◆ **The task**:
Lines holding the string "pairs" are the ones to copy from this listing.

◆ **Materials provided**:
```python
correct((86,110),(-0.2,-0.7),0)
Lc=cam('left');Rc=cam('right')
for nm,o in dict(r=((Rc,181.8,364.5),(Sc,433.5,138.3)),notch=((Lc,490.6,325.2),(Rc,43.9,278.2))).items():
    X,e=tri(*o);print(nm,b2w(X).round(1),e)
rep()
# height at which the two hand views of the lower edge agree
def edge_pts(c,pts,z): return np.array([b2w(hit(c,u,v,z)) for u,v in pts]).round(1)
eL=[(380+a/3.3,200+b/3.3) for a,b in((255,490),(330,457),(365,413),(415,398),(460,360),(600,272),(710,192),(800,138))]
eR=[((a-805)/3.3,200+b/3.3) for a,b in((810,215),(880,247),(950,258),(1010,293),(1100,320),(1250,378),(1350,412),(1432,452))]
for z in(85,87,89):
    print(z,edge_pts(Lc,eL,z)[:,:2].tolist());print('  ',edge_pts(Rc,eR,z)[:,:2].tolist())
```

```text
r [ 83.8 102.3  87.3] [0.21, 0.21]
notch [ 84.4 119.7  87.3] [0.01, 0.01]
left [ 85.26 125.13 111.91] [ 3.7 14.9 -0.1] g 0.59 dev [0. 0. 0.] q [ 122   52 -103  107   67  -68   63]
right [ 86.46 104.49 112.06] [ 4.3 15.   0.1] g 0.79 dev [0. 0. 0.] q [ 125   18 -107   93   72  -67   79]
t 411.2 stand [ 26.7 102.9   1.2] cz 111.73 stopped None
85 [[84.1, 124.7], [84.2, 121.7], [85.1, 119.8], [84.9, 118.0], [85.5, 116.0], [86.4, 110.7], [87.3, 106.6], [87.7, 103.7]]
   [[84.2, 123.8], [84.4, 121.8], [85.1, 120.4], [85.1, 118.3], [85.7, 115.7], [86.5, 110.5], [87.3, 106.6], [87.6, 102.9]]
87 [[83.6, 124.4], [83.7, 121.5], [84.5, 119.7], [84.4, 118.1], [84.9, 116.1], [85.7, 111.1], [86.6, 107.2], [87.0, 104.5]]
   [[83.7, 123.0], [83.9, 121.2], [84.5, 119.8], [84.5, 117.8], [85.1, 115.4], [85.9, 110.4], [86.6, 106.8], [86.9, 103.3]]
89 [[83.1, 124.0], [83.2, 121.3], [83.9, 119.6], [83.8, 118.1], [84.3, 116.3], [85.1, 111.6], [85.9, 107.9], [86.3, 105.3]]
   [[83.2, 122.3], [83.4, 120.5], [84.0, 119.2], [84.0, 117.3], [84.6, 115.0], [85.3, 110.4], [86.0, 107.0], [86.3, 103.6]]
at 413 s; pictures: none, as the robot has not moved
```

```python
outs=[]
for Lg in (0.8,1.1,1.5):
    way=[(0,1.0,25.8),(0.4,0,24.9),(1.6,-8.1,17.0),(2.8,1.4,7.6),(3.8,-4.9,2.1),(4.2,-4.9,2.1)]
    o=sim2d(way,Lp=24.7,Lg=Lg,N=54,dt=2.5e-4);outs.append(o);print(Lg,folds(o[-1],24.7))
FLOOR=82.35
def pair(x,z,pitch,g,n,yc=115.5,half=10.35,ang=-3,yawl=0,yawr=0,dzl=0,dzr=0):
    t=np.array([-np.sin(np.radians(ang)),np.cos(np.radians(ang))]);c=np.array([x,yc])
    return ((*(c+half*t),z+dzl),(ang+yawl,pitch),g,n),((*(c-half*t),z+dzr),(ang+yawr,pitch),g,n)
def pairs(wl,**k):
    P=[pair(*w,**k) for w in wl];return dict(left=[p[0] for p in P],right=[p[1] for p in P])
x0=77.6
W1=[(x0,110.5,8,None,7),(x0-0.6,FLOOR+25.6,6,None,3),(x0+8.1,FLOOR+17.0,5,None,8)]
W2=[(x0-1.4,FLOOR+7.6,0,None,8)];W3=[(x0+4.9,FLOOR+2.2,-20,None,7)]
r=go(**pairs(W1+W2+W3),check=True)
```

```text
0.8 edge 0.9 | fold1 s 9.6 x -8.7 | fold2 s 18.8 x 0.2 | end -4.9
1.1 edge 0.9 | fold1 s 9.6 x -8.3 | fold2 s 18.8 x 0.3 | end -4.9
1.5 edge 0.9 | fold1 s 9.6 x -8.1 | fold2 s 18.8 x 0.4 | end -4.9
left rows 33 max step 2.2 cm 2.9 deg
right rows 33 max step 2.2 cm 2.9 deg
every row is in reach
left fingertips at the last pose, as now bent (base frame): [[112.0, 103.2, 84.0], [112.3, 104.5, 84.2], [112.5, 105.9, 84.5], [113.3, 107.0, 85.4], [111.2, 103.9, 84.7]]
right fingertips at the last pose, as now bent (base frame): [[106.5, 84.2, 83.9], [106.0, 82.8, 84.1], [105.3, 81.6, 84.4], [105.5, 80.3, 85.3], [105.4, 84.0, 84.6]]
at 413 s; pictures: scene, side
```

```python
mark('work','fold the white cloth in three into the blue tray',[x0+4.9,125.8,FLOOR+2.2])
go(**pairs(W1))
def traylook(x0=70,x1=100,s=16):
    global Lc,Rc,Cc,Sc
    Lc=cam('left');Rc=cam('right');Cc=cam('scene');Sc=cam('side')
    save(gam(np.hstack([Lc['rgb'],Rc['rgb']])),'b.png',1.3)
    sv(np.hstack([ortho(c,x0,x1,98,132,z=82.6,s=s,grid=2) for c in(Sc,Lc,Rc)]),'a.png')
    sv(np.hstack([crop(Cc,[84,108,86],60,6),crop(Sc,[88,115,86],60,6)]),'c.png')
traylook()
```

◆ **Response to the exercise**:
def pairs(wl,**k):
r=go(**pairs(W1+W2+W3),check=True)
go(**pairs(W1))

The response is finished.